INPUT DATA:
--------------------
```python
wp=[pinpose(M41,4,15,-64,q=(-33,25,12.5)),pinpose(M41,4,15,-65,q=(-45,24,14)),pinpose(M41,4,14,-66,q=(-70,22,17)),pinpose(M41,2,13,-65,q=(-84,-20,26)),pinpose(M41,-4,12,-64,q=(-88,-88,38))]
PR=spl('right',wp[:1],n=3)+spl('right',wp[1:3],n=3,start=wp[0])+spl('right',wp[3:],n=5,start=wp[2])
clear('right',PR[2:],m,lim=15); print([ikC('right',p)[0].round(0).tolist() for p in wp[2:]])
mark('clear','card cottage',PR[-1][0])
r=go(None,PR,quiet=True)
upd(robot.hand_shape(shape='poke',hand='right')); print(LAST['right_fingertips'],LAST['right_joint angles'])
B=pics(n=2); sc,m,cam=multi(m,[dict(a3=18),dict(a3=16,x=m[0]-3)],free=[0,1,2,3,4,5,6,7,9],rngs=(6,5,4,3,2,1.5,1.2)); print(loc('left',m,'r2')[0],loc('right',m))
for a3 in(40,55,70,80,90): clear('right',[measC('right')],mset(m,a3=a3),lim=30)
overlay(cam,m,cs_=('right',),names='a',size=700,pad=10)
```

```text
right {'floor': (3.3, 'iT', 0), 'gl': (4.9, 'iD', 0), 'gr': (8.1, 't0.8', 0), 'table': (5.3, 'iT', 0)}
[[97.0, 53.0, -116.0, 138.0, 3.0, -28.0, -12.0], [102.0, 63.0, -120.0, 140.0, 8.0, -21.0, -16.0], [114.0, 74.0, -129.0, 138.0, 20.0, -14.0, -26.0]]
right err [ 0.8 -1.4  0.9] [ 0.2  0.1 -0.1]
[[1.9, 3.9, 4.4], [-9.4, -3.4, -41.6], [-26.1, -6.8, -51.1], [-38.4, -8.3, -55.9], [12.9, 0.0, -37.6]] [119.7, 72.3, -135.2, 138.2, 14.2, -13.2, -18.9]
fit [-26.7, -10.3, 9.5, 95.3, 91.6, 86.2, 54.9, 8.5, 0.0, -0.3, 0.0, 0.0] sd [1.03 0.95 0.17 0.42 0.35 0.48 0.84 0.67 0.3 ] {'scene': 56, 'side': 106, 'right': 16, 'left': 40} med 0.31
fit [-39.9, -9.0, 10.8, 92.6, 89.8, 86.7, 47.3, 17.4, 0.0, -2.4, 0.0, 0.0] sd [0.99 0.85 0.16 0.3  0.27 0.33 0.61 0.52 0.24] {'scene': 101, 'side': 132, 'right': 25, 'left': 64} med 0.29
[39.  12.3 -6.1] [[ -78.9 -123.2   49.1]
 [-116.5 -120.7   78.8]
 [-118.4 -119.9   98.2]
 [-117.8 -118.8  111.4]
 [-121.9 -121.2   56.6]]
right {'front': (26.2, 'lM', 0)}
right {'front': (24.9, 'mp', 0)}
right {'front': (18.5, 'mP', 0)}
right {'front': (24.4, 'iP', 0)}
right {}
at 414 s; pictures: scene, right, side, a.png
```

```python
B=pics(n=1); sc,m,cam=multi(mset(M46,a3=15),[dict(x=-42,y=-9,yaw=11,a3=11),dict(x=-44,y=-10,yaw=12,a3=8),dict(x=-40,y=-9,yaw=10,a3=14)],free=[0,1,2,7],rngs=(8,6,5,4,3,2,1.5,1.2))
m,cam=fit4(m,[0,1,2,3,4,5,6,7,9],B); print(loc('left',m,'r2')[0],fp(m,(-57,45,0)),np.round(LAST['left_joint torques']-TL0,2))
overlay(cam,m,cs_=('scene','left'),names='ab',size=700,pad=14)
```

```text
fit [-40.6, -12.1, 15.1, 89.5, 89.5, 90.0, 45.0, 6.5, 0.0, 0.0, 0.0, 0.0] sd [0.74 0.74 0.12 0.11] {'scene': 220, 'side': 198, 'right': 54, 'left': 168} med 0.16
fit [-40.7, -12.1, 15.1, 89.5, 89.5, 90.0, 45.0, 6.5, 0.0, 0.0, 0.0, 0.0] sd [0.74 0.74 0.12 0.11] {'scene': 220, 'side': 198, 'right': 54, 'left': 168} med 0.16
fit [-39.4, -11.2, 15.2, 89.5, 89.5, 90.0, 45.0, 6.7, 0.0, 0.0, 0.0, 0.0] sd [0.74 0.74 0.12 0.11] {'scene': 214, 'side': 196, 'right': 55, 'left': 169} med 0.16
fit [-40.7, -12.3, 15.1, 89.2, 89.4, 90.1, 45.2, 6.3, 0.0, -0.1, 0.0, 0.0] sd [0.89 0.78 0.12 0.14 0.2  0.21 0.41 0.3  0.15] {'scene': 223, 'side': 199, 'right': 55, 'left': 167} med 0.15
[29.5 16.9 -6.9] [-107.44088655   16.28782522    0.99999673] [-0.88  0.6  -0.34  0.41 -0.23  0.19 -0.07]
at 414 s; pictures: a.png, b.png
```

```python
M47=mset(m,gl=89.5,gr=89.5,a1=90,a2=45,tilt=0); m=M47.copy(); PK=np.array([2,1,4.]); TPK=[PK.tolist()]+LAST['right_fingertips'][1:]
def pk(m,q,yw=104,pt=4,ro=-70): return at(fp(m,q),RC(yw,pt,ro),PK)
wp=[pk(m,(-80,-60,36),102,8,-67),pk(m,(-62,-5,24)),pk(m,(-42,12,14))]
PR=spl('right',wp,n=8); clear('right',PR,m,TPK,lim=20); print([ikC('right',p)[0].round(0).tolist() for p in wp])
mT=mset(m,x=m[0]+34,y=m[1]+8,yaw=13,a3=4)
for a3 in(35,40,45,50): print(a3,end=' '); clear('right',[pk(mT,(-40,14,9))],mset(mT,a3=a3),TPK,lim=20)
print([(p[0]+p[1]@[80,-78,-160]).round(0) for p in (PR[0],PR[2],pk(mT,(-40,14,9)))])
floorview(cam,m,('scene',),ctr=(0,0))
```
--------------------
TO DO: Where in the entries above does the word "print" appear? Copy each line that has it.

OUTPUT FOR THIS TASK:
clear('right',PR[2:],m,lim=15); print([ikC('right',p)[0].round(0).tolist() for p in wp[2:]])
upd(robot.hand_shape(shape='poke',hand='right')); print(LAST['right_fingertips'],LAST['right_joint angles'])
B=pics(n=2); sc,m,cam=multi(m,[dict(a3=18),dict(a3=16,x=m[0]-3)],free=[0,1,2,3,4,5,6,7,9],rngs=(6,5,4,3,2,1.5,1.2)); print(loc('left',m,'r2')[0],loc('right',m))
m,cam=fit4(m,[0,1,2,3,4,5,6,7,9],B); print(loc('left',m,'r2')[0],fp(m,(-57,45,0)),np.round(LAST['left_joint torques']-TL0,2))
PR=spl('right',wp,n=8); clear('right',PR,m,TPK,lim=20); print([ikC('right',p)[0].round(0).tolist() for p in wp])
for a3 in(35,40,45,50): print(a3,end=' '); clear('right',[pk(mT,(-40,14,9))],mset(mT,a3=a3),TPK,lim=20)
print([(p[0]+p[1]@[80,-78,-160]).round(0) for p in (PR[0],PR[2],pk(mT,(-40,14,9)))])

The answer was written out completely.